Le KNVB est en train de bousculer ses propres codes. Selon De Telegraaf, Nigel de Jong, directeur technique de la fédération néerlandaise, a rencontré en tête-à-tête Roberto Martinez à Malaga. Un déplacement lourd de sens, qui traduit l’urgence et le malaise d’une quête de sélectionneur devenue casse-tête national.

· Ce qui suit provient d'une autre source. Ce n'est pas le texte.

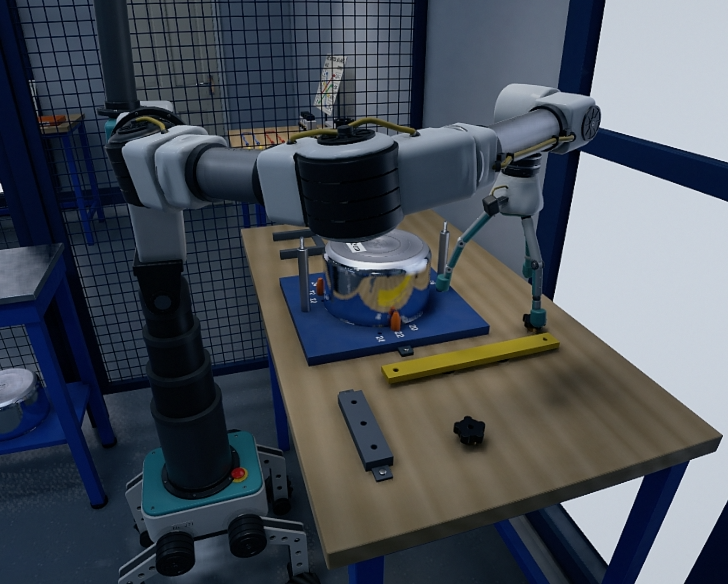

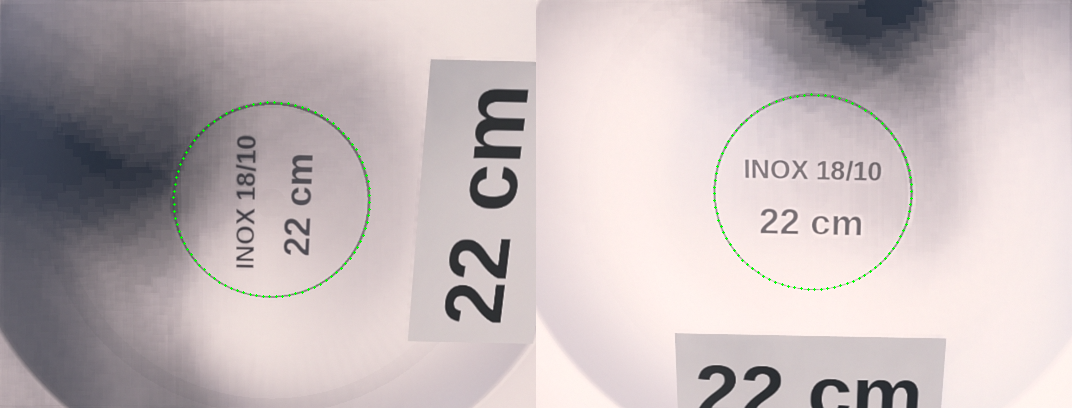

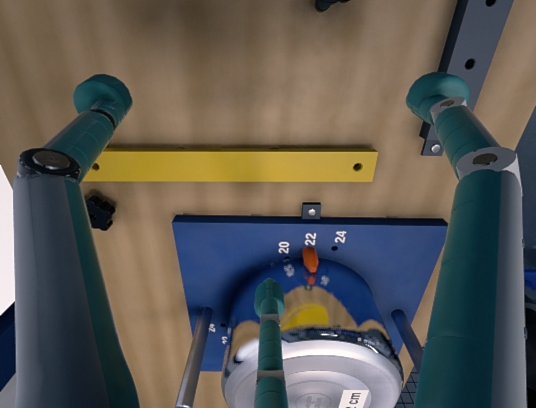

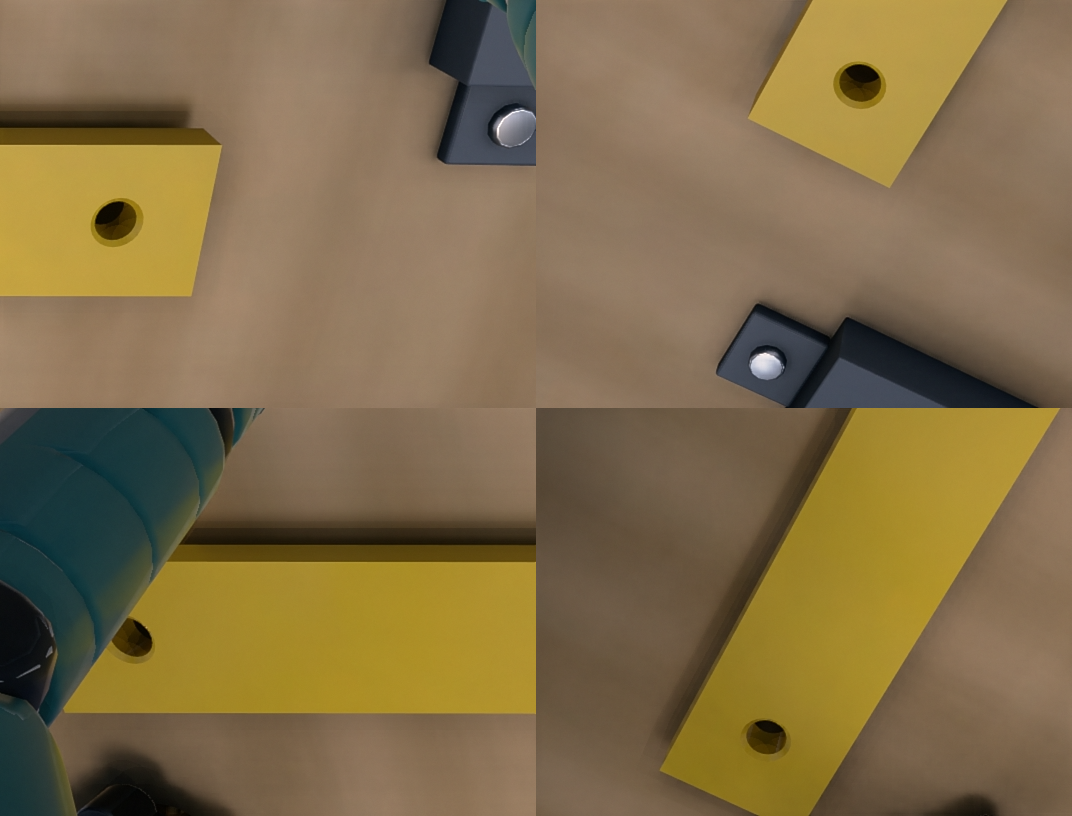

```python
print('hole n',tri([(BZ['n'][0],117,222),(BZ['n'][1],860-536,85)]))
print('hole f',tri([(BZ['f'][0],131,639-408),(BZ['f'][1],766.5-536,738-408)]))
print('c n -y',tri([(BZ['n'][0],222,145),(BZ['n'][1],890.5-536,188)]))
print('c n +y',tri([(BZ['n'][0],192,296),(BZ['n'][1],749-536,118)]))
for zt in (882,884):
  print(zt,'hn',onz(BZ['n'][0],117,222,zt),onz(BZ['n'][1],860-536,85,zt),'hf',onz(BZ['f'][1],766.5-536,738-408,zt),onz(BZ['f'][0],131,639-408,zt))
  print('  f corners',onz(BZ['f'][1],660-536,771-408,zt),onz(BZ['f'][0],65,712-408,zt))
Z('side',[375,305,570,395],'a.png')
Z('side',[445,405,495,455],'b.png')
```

Depuis des semaines, la fédération se heurte à un mur. Les grandes figures néerlandaises se sont retirées les unes après les autres. Peter Bosz, Arne Slot, Erik ten Hag : trois noms forts, trois refus, chacun pour des raisons professionnelles différentes. Résultat : le poste laissé vacant après le départ de Ronald Koeman reste sans héritier naturel.

Un tournant historique en vue

Si Roberto Martinez venait à être nommé, ce serait bien plus qu’un simple choix technique. Ce serait une rupture historique. Les Pays-Bas n’ont plus confié leur équipe nationale à un sélectionneur étranger depuis l’Autrichien Ernst Happel, finaliste de la Coupe du monde 1978 avec l’Oranje. Depuis près d’un demi-siècle, le banc de la sélection est resté un bastion exclusivement néerlandais.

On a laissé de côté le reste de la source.